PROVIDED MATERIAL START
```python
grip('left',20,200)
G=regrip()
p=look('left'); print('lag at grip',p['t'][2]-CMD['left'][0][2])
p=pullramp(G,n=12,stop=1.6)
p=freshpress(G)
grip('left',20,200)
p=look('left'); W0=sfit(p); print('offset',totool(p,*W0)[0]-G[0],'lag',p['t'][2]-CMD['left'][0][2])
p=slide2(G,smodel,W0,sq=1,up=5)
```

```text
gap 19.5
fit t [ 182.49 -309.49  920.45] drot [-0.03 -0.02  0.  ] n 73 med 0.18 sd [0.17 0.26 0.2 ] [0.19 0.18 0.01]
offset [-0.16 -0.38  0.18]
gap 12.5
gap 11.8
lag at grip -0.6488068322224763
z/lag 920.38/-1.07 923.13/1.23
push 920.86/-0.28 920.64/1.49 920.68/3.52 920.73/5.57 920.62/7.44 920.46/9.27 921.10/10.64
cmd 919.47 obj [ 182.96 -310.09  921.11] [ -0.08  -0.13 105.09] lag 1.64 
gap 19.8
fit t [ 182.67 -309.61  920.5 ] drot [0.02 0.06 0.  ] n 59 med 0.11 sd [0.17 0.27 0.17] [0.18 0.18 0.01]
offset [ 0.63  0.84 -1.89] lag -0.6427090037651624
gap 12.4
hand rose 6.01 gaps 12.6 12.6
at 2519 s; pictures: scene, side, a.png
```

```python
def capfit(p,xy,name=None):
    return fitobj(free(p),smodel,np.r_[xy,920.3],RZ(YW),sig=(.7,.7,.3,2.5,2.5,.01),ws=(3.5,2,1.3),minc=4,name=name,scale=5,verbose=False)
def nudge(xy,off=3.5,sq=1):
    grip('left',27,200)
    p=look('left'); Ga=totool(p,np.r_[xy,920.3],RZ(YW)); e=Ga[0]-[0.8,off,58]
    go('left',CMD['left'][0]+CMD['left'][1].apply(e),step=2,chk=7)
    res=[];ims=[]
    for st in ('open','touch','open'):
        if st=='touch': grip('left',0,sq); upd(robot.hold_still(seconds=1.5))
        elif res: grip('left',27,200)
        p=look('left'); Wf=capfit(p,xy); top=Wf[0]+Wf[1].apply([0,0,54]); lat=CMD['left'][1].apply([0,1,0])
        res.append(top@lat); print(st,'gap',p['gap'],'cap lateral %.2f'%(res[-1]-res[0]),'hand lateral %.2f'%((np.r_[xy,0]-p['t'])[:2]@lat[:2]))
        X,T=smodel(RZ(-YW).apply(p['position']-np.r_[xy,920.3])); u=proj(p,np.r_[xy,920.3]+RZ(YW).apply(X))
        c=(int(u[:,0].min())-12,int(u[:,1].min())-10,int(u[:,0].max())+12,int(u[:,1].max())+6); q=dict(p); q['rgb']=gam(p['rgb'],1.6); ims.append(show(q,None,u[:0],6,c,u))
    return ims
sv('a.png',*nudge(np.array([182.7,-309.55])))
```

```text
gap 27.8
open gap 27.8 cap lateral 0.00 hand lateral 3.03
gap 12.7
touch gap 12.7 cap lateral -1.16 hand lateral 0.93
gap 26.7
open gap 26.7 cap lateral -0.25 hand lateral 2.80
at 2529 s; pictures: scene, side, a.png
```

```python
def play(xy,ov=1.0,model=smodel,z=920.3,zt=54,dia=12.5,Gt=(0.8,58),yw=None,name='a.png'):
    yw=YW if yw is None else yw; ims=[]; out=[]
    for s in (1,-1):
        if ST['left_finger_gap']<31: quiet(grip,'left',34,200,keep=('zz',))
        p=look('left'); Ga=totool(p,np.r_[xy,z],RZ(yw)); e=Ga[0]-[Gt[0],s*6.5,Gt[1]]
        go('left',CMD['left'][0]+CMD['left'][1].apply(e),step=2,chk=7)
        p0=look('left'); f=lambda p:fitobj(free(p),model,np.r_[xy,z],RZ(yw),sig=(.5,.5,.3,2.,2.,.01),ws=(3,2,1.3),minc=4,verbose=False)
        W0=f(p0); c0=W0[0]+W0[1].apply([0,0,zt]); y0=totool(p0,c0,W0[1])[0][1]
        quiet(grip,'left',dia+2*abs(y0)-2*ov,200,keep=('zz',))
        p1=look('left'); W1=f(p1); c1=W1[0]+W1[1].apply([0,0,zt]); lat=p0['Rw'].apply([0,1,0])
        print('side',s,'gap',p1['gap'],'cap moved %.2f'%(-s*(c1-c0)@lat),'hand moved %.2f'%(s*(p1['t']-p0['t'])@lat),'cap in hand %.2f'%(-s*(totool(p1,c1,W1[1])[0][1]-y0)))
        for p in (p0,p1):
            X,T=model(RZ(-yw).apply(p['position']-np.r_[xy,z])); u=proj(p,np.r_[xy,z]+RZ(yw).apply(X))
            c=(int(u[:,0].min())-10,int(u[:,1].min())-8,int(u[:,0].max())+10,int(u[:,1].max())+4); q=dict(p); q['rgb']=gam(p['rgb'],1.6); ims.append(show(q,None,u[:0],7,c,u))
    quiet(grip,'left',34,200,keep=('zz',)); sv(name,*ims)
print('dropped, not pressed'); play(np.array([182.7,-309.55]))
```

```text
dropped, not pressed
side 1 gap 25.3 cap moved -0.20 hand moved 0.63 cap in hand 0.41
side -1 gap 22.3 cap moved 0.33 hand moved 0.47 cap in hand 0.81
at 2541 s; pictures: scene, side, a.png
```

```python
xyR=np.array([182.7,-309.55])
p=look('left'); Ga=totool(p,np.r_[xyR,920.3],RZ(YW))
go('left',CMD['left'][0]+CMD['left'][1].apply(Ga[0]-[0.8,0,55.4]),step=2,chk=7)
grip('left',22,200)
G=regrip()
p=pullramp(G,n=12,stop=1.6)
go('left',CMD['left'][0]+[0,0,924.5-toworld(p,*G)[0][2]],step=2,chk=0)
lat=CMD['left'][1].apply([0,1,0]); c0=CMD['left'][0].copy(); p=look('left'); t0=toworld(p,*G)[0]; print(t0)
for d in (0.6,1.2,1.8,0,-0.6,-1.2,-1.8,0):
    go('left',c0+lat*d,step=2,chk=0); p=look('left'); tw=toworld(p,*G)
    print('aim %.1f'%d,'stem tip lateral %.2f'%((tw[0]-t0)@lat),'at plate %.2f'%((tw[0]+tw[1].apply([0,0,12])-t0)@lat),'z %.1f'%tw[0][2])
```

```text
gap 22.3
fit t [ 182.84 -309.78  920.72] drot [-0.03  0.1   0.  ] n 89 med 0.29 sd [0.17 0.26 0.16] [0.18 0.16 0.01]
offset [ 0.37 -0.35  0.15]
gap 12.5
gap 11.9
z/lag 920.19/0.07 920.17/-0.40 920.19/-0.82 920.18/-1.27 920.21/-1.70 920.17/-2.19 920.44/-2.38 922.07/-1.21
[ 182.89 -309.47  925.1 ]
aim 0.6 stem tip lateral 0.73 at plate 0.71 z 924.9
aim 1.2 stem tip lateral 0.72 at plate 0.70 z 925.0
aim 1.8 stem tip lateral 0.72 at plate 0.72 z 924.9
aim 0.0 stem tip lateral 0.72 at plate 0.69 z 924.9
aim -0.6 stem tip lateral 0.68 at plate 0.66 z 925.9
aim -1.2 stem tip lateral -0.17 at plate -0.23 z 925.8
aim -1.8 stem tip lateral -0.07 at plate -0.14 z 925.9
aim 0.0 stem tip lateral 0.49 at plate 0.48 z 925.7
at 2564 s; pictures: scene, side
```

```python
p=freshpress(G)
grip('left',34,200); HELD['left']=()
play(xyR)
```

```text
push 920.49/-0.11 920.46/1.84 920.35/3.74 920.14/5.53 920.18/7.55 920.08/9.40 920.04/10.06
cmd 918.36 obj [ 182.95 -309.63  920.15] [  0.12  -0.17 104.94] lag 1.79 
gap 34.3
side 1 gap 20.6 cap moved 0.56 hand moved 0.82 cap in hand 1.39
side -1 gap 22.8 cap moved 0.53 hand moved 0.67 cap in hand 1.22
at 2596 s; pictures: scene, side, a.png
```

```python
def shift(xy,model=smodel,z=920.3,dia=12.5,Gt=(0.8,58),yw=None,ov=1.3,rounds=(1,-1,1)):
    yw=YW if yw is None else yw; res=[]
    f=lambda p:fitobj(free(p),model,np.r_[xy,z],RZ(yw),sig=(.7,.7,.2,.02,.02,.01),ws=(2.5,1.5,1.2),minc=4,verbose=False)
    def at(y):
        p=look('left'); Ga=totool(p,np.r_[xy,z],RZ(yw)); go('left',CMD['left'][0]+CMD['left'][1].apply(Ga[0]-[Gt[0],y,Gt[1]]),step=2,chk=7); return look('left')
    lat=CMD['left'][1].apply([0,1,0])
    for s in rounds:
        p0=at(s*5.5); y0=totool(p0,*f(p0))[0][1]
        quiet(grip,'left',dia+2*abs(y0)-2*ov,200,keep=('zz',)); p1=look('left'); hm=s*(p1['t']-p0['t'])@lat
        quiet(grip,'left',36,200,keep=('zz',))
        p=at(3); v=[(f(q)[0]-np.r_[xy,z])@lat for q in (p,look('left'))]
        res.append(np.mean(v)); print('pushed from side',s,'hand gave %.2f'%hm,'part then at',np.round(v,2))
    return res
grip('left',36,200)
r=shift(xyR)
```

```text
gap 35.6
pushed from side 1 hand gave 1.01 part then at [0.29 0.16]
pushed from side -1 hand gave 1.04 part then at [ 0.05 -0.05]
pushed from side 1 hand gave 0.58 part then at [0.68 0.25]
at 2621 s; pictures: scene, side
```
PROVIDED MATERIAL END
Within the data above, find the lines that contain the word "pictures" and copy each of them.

at 2519 s; pictures: scene, side, a.png
at 2529 s; pictures: scene, side, a.png
at 2541 s; pictures: scene, side, a.png
at 2564 s; pictures: scene, side
at 2596 s; pictures: scene, side, a.png
at 2621 s; pictures: scene, side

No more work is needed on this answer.